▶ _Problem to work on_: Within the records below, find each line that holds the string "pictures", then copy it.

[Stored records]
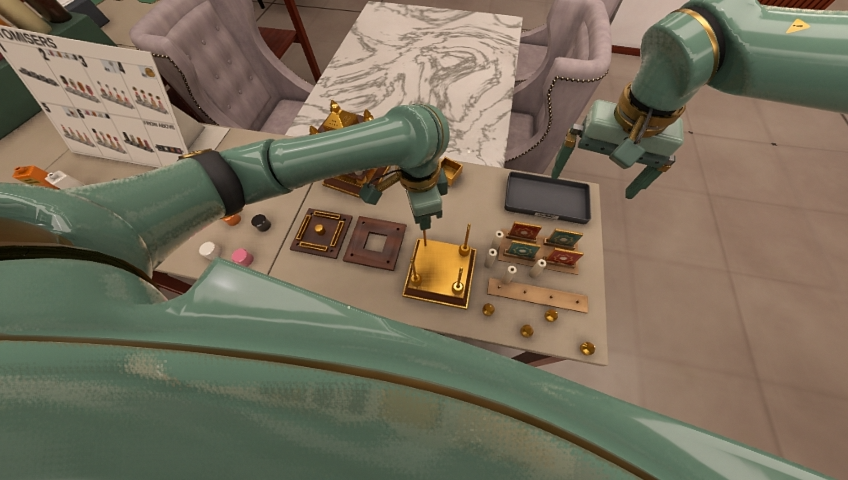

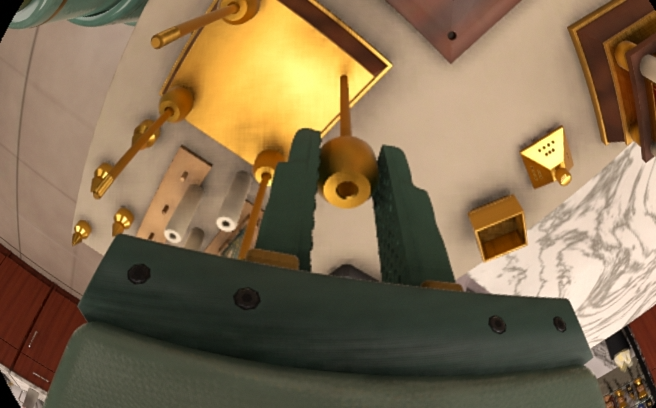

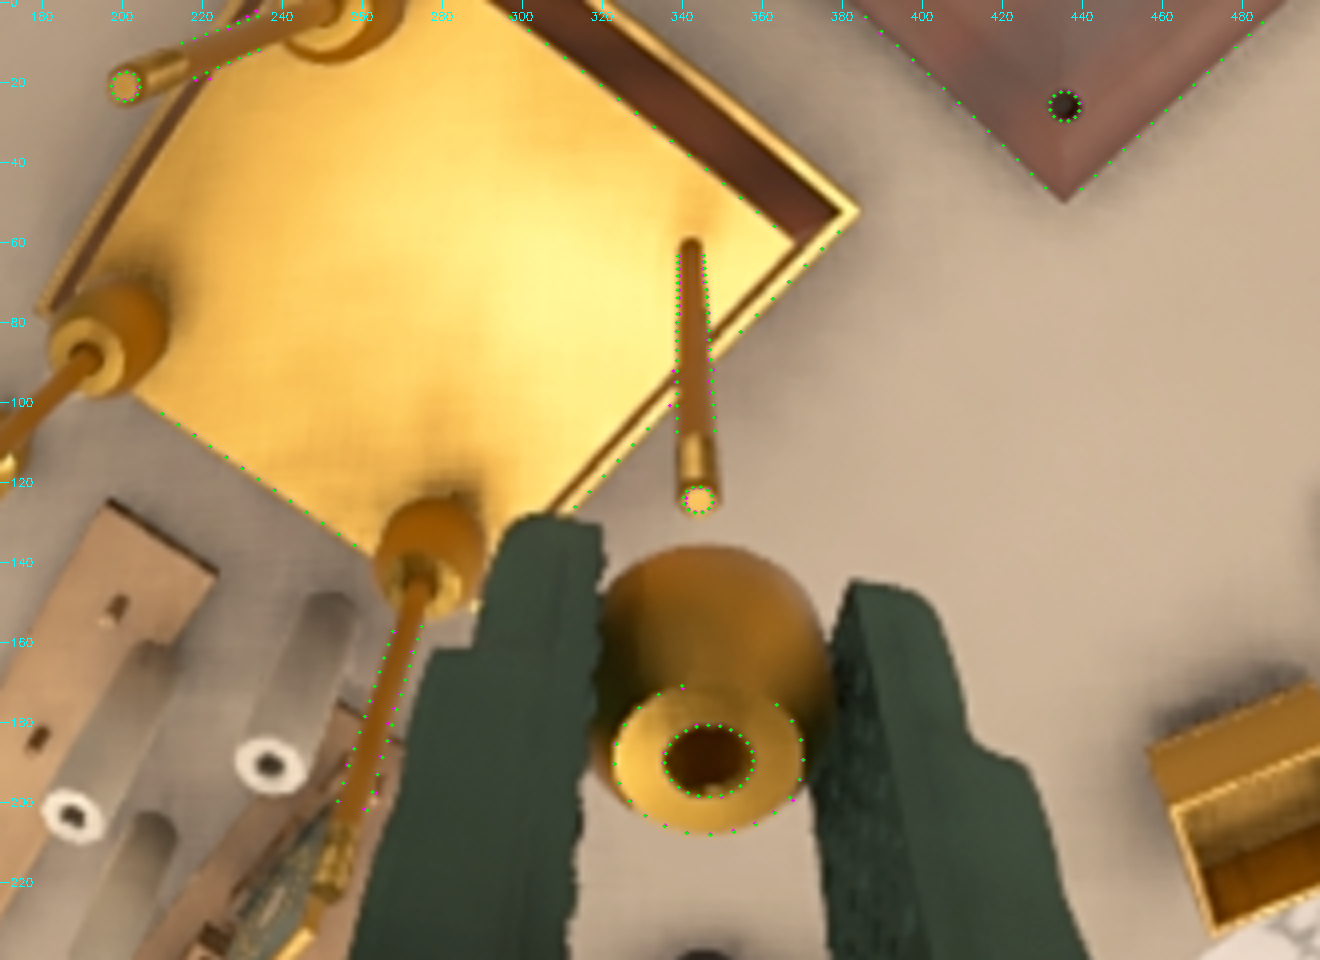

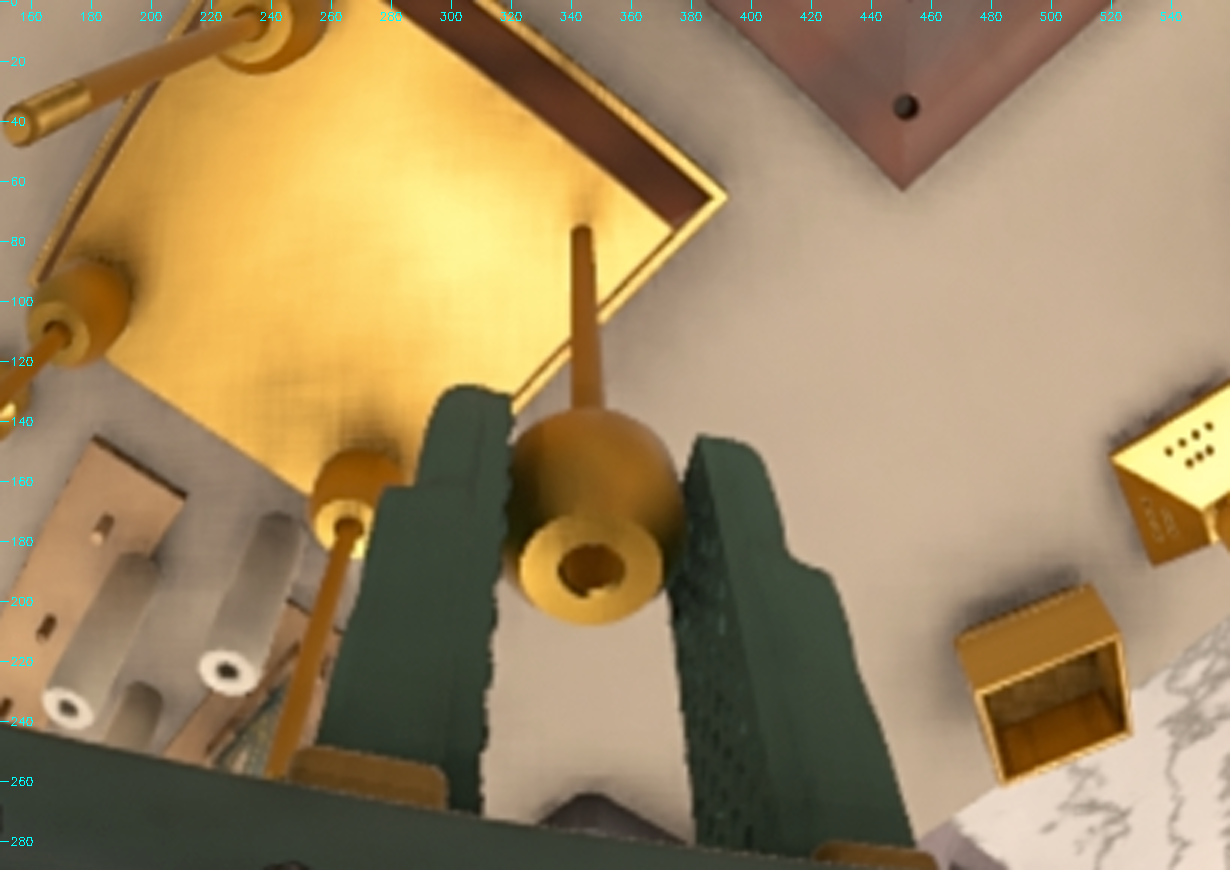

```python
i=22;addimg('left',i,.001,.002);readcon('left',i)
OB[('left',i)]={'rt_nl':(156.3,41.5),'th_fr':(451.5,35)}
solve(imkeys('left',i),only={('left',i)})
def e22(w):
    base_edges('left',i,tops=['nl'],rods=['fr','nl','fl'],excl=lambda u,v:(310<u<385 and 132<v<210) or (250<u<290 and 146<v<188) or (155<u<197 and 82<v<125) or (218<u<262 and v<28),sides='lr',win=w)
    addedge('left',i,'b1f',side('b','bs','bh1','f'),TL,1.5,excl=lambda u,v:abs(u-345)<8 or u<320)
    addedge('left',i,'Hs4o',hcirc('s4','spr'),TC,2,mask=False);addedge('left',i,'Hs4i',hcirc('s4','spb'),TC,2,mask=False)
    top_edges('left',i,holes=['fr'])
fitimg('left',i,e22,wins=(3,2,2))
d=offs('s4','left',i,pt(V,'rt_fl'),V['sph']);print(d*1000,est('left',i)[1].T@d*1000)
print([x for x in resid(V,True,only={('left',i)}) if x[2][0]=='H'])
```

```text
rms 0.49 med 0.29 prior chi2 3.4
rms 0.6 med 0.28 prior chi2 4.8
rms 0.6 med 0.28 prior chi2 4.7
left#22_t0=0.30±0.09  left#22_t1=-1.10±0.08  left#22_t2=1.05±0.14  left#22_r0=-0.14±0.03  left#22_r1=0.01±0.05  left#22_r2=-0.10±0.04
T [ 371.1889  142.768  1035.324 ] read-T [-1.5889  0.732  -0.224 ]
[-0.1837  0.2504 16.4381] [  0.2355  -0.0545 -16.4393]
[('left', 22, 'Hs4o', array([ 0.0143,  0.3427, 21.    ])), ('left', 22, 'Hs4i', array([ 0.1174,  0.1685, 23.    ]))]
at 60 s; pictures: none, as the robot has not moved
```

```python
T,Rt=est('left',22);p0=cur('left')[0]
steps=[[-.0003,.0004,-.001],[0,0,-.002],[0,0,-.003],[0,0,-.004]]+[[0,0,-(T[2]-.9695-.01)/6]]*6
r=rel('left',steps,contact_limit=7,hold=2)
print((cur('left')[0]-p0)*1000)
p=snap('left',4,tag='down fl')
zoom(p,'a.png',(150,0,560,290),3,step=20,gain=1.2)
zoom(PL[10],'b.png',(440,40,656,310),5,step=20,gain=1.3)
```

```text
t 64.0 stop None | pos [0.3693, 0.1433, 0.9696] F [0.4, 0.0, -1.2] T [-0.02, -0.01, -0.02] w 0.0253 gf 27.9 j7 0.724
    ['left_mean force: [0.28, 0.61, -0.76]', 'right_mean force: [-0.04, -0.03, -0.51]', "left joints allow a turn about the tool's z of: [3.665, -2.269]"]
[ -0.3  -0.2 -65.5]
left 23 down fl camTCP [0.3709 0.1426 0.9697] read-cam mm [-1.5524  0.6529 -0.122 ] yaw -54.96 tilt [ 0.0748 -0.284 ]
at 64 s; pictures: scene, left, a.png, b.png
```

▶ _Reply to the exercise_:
at 60 s; pictures: none, as the robot has not moved
at 64 s; pictures: scene, left, a.png, b.png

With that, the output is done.